Будь его воля, он бы запретил все это поклонение Эвинол. Поначалу он даже пытался бороться с зарождением нового культа. Но это оказалось еще более бессмысленным, чем прошлые попытки приструнить народ, требующий, чтобы королева принесла себя в жертву. Имя Эвинол звучало повсюду, а тысячи глоток не заткнешь при всем желании. На стенах домов стали появляться надписи, прославляющие королеву.

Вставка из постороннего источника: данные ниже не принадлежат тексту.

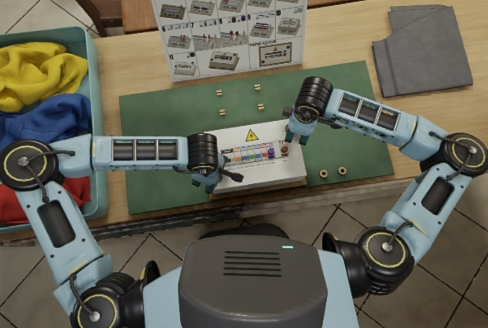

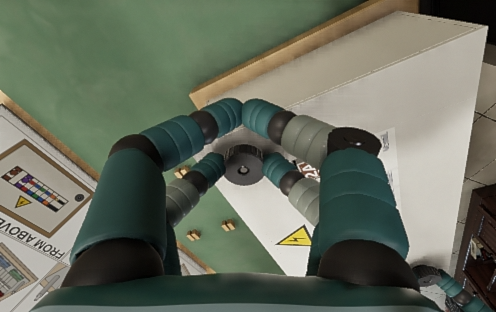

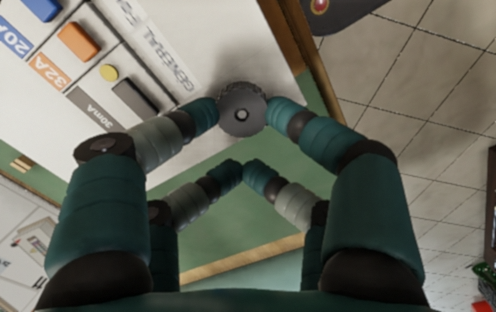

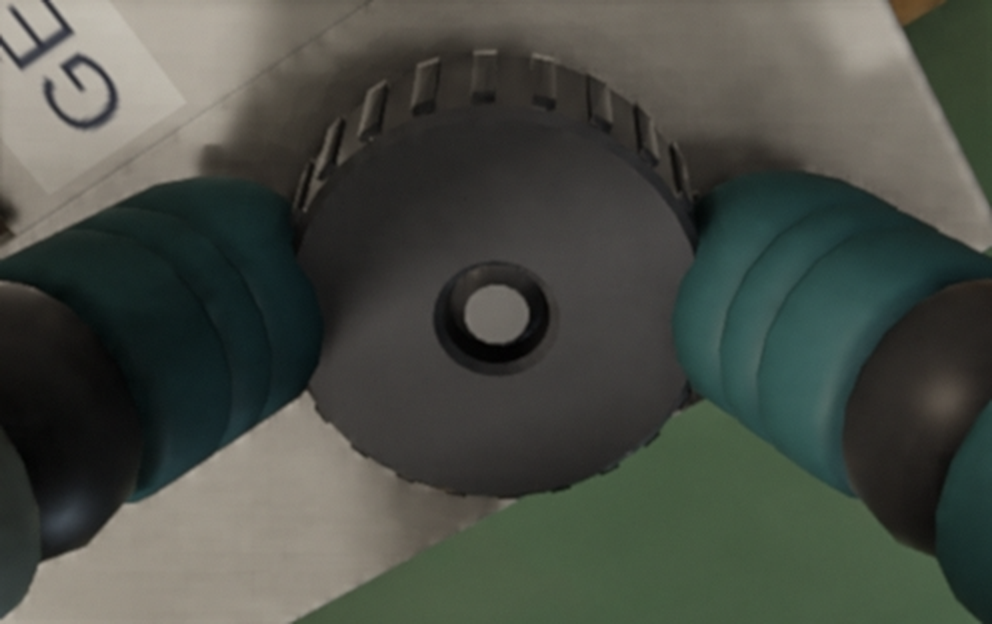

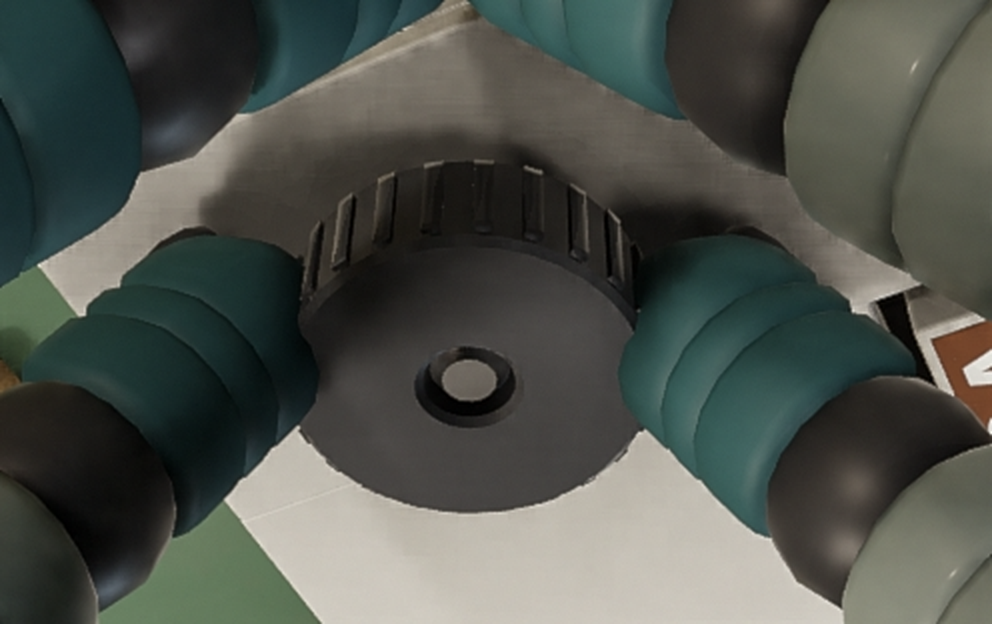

Айлен сам показывал обрывок серебряной цепи наиболее знатным и влиятельным из гостей. Жена герцога Балленского выразила желание иметь несколько звеньев этой цепи «в память о бесконечной отваге королевы и ее любви к своей стране». Король опрометчиво выполнил просьбу сиятельной дамы и тут же получил еще с дюжину таких же. В итоге почти всю цепь растащили на звенья, а колышек оставили на скале как свидетельство подвига Эвинол Райнар.

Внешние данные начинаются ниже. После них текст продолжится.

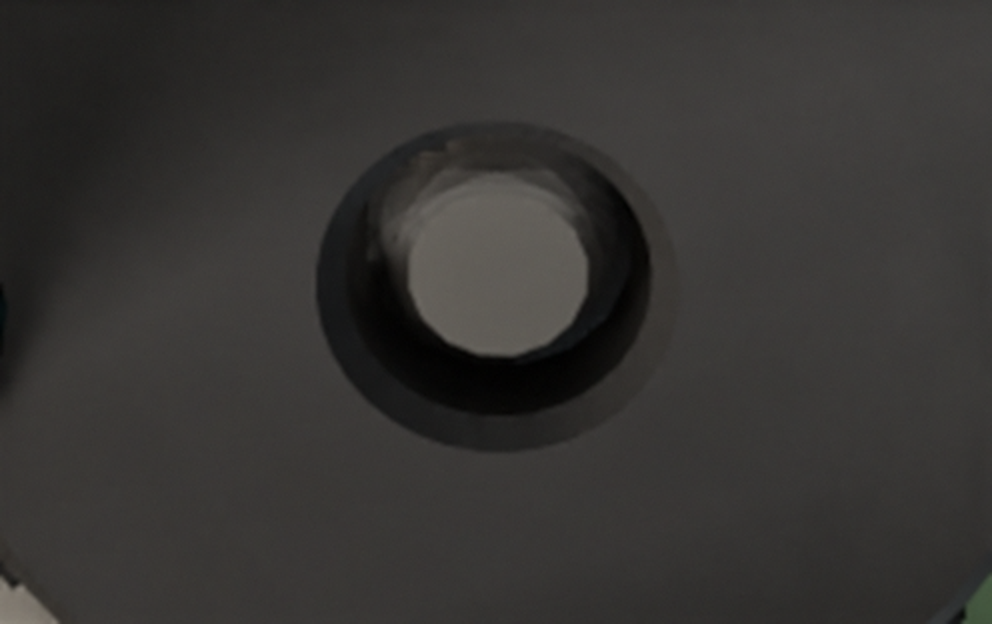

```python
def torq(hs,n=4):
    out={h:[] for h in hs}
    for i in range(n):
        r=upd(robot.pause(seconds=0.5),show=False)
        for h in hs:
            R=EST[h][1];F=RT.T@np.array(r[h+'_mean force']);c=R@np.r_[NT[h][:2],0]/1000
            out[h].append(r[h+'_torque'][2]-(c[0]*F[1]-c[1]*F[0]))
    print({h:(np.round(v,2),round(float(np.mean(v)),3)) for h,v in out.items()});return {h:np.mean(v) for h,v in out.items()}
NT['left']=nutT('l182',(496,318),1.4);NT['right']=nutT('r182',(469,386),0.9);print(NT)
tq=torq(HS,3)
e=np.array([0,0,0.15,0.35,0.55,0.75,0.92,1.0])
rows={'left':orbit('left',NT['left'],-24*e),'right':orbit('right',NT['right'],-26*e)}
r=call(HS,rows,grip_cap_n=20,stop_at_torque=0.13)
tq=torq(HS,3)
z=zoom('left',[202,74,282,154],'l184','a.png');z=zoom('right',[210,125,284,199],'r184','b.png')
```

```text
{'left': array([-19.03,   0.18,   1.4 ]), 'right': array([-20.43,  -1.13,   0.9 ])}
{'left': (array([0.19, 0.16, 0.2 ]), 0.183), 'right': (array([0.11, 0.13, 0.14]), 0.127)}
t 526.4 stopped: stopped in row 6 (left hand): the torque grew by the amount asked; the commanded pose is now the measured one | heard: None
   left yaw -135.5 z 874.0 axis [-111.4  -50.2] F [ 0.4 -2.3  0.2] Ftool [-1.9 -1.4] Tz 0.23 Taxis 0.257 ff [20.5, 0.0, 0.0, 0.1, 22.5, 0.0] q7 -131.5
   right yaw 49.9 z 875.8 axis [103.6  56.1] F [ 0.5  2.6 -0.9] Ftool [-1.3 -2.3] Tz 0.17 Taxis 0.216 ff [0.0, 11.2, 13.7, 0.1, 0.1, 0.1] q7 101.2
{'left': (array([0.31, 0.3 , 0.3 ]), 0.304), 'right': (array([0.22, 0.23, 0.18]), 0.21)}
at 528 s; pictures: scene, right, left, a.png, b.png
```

Вскоре выискался кузнец, выковавший злополучную цепь. Пройдоха был бесконечно горд собой и за несколько дней из простого ремесленника сделался почтенным мужем. Бравировал своим участием в этом гнусном деле и библиотекарь Гвиринта, у которого Эвинол, оказывается, спрашивала книги с легендами о ветрах. Айлен с удовольствием повесил бы обоих, но это вызвало бы непонимание не только среди простолюдинов, но и среди знати.

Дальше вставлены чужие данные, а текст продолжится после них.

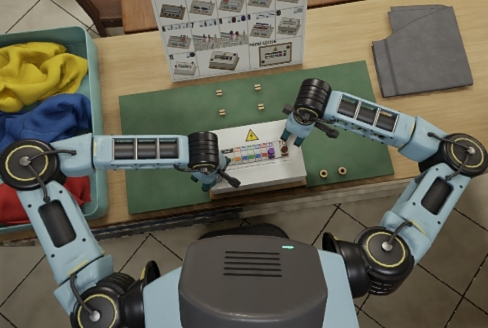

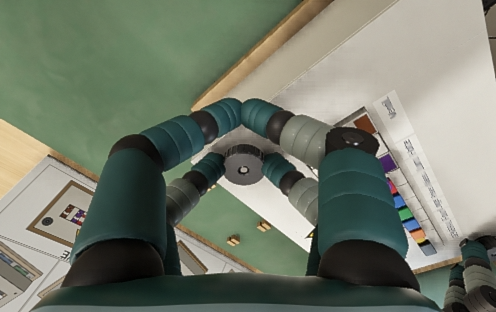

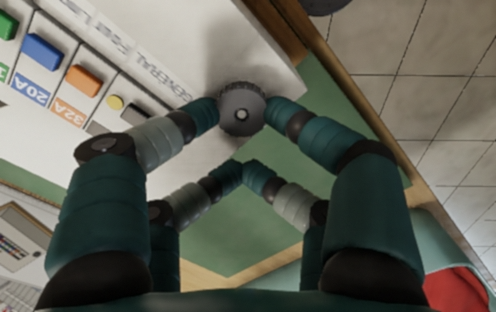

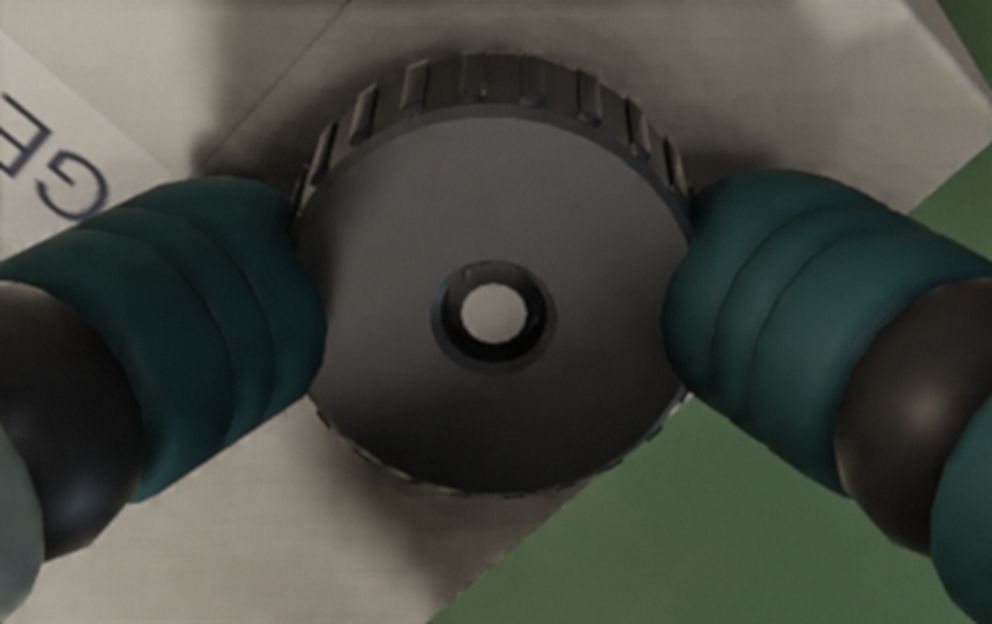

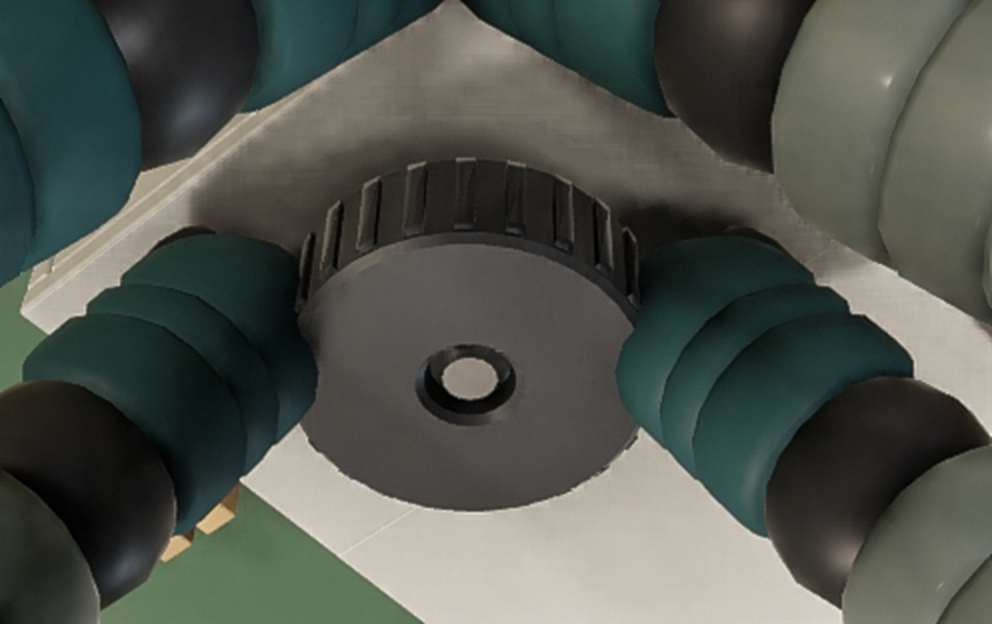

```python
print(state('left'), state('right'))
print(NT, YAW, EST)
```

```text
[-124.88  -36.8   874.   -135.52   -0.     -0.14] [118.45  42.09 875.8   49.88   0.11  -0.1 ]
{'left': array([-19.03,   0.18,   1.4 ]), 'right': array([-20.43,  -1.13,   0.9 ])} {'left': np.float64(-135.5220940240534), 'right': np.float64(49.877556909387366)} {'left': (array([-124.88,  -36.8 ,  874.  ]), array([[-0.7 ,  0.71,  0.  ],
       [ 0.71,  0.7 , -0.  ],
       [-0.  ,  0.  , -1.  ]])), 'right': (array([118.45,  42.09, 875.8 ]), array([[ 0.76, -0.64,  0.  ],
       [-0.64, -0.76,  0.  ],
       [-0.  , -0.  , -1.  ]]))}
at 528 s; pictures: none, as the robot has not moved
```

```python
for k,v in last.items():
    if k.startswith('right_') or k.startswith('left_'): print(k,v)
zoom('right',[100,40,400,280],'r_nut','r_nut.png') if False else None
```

Аристократия с не меньшим рвением предалась создавать и укреплять культ юной королевы-избавительницы. Дамы старались во всем подражать Эвинол, вплоть до манеры одеваться и игры на скрипке. Мужчины сочиняли в ее честь баллады и сонеты, посвящали ей подвиги.
Порой, кроме досады на то, что тысячи людей присвоили себе его любимую женщину, он ощущал что-то вроде зависти и ревности к жене. Мертвую королеву обожали и воспевали, живому же королю не доставалось и десятой доли этой любви. И в этом крылась еще одна причина бесполезности борьбы с поклонением Эвинол. Начни он запрещать людям благоговеть перед королевой, это сочли бы неуважением к ее памяти и великой жертве. Айлен не собирался таким образом портить себе репутацию. Вот и приходилось в бездействии смотреть, как люди делают богиню из той, что он хотел видеть своей возлюбленной.